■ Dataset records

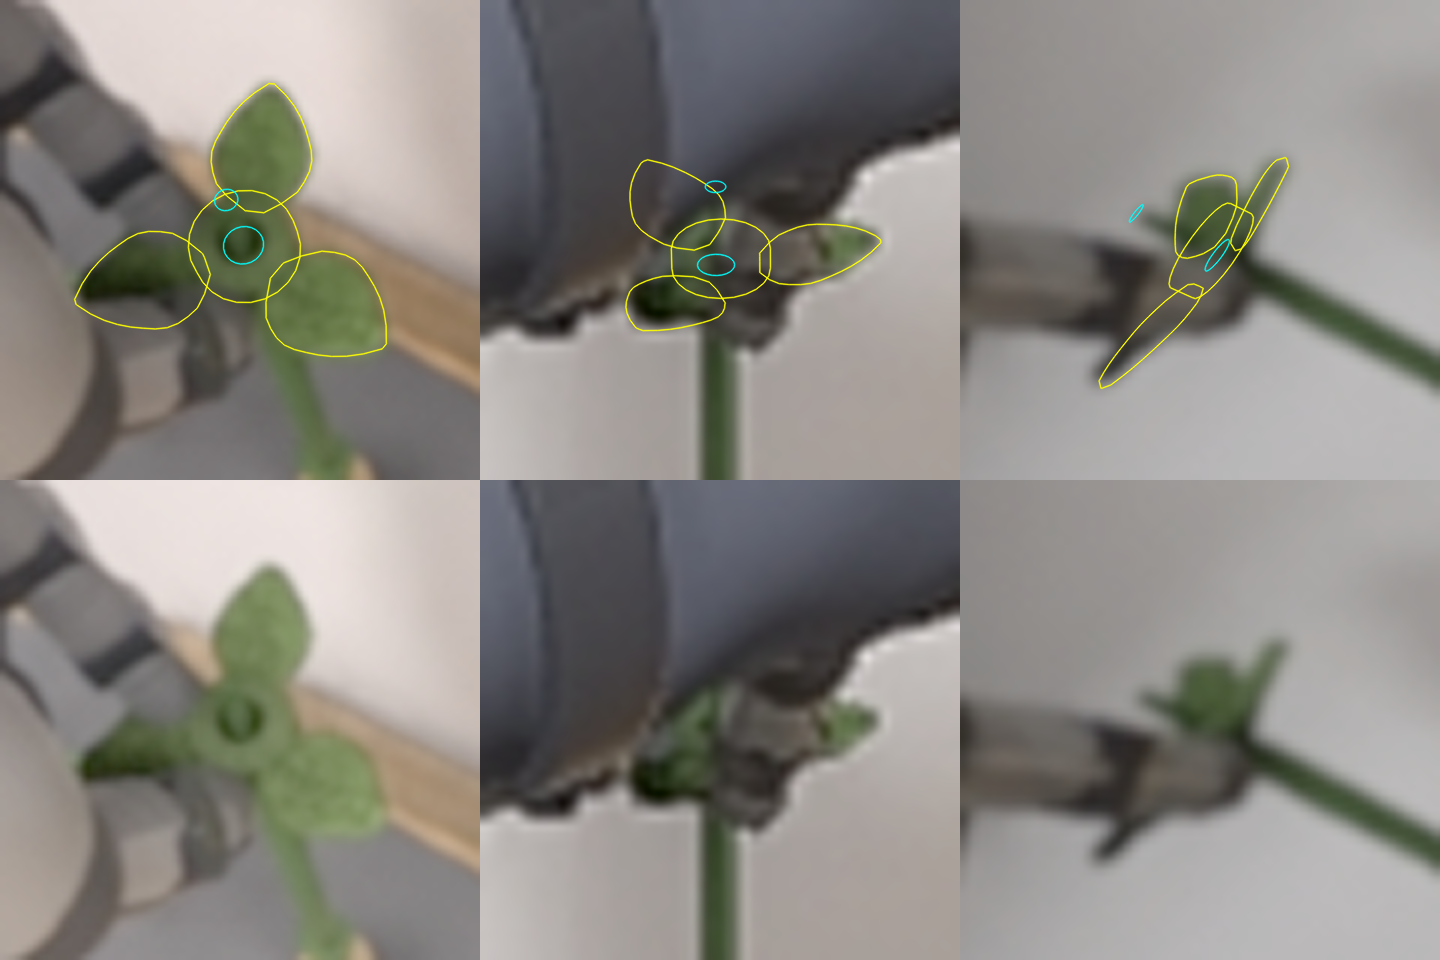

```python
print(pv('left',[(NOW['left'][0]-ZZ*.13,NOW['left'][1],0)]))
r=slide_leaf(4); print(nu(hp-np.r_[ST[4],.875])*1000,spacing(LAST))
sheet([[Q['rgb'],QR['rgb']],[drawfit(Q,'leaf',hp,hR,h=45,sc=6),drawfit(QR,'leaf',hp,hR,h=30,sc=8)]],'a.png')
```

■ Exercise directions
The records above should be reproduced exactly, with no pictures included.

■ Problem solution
```python
print(pv('left',[(NOW['left'][0]-ZZ*.13,NOW['left'][1],0)]))
r=slide_leaf(4); print(nu(hp-np.r_[ST[4],.875])*1000,spacing(LAST))
sheet([[Q['rgb'],QR['rgb']],[drawfit(Q,'leaf',hp,hR,h=45,sc=6),drawfit(QR,'leaf',hp,hR,h=30,sc=8)]],'a.png')
```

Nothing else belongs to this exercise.